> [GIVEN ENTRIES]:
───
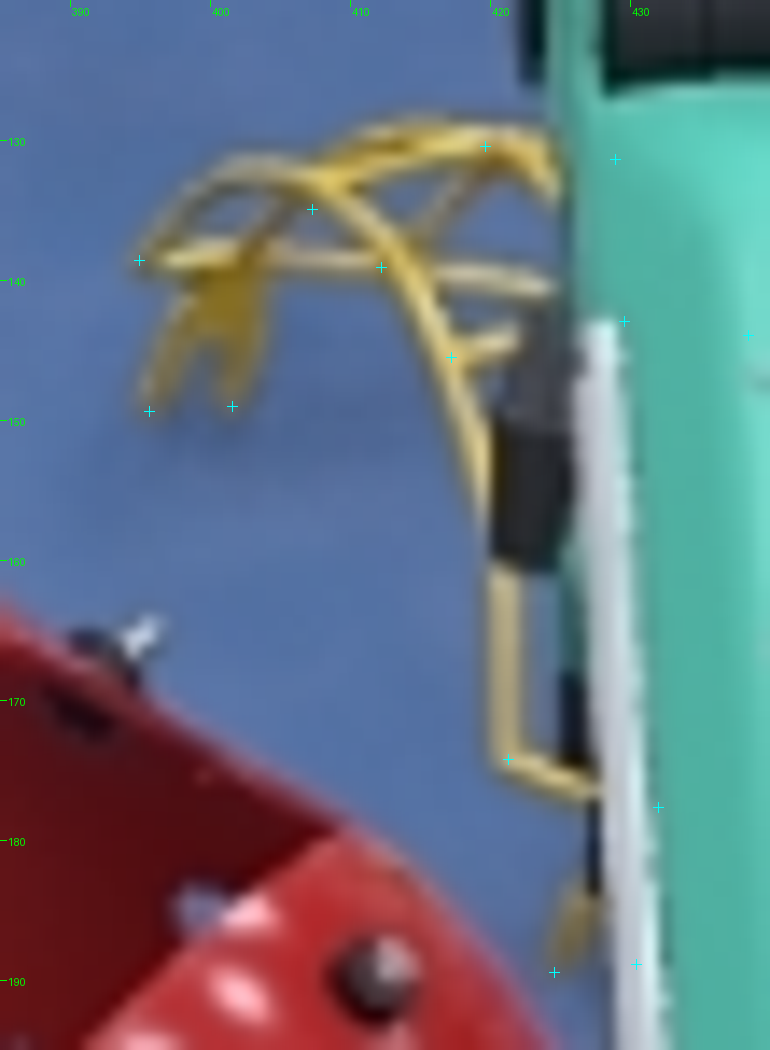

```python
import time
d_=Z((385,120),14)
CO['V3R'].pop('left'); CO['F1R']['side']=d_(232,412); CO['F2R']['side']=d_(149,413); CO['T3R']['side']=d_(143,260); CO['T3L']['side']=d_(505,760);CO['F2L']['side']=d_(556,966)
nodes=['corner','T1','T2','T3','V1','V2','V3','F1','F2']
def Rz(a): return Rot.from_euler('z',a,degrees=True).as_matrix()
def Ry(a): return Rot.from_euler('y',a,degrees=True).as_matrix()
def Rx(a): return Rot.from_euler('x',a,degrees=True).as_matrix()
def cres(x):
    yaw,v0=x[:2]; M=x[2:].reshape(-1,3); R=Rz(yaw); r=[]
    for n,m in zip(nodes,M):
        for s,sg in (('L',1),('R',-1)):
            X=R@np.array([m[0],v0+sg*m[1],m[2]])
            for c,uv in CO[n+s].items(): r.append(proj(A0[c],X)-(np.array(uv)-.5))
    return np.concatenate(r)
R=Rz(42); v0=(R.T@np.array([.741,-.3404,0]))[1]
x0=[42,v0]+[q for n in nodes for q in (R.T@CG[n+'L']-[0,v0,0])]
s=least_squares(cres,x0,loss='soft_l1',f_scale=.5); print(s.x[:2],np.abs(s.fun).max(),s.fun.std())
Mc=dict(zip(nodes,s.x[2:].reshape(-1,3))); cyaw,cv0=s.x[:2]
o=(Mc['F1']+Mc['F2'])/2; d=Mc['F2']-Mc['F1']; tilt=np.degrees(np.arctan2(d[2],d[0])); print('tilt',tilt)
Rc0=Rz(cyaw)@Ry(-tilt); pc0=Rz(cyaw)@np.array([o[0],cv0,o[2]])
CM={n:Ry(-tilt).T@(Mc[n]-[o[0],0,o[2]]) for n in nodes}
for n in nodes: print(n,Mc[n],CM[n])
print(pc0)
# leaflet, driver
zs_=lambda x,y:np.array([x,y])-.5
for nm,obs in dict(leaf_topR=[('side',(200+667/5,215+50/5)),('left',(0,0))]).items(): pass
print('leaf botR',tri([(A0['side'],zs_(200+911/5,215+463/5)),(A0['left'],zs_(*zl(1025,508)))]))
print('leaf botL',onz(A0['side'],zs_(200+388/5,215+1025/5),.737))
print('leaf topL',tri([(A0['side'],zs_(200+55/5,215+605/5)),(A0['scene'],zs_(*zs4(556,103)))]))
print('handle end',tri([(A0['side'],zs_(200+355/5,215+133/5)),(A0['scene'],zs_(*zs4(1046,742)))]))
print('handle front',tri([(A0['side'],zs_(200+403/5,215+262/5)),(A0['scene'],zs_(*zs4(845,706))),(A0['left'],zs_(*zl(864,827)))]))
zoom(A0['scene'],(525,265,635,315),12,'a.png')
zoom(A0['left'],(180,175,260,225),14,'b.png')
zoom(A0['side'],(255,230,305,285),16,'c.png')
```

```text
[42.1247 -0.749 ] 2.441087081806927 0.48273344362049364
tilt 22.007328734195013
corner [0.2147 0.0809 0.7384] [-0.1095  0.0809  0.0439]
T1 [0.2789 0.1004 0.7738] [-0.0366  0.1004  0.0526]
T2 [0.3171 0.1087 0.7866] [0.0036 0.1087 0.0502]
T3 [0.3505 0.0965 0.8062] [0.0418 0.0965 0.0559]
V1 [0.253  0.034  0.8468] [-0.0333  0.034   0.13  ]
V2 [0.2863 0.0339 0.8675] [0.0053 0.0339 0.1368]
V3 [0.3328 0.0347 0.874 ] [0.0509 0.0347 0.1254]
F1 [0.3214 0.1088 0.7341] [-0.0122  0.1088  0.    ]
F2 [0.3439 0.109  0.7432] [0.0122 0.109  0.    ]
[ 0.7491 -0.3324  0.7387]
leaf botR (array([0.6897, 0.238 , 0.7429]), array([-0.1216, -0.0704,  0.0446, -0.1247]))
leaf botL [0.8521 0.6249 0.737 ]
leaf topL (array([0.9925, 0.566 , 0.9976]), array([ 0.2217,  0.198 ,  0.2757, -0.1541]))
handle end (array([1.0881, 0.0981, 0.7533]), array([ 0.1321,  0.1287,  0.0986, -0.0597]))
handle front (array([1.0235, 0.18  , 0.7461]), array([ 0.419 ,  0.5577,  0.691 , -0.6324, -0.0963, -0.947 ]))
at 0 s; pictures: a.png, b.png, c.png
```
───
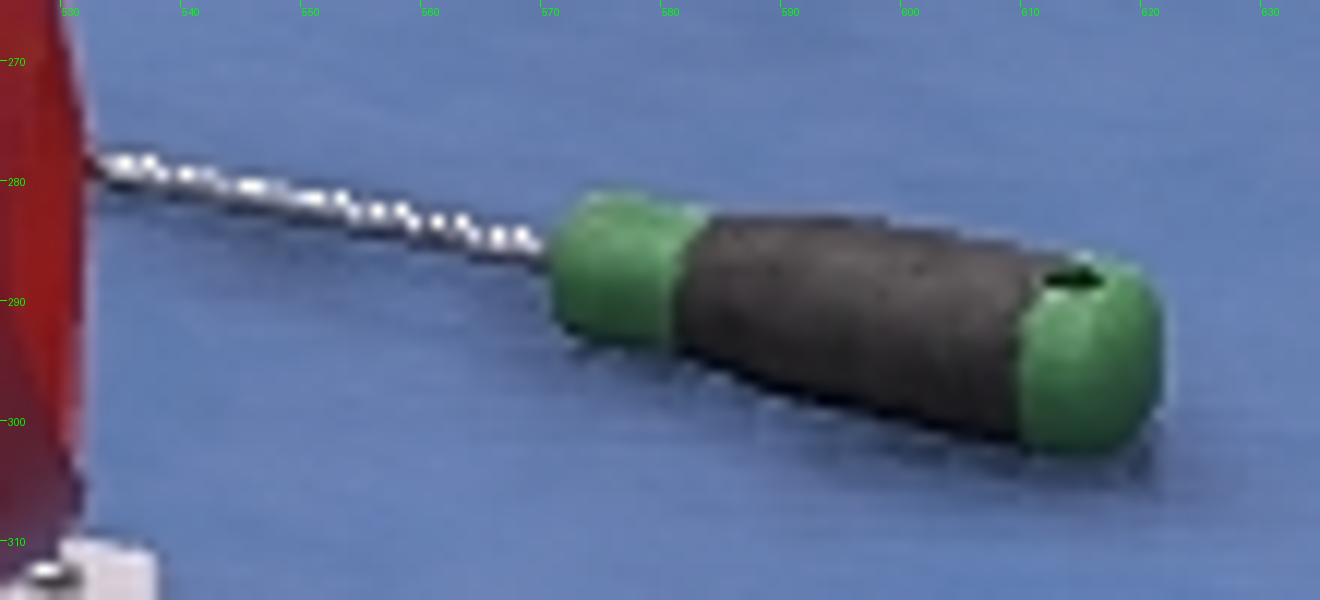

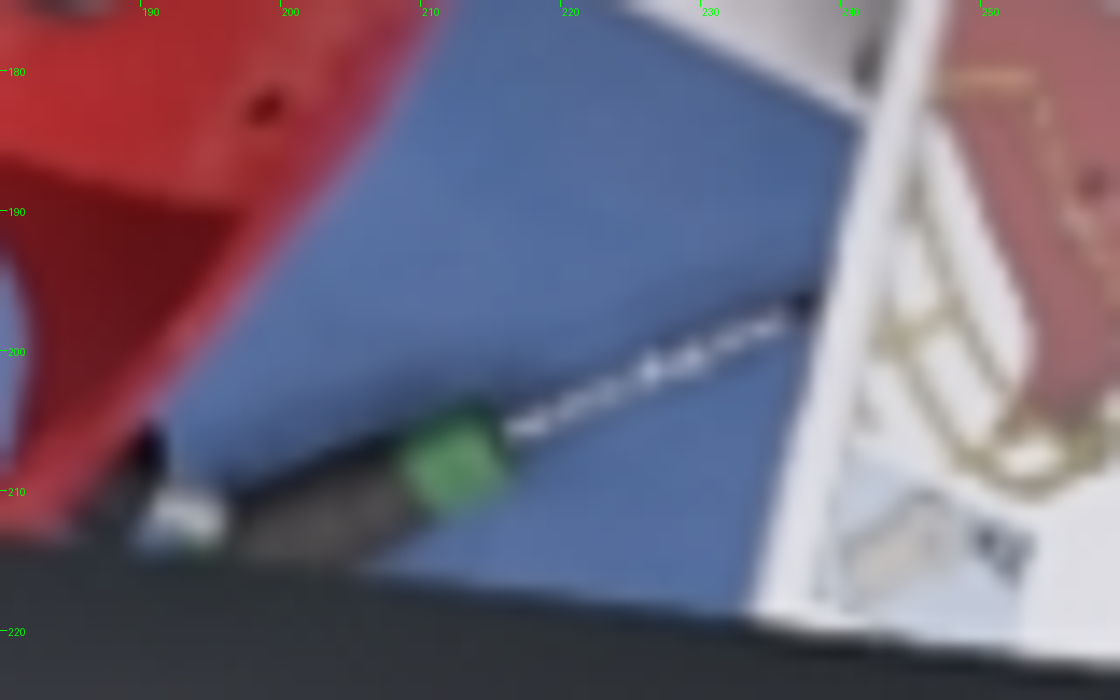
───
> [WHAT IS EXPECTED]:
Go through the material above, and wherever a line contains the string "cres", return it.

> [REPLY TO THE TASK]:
def cres(x):
s=least_squares(cres,x0,loss='soft_l1',f_scale=.5); print(s.x[:2],np.abs(s.fun).max(),s.fun.std())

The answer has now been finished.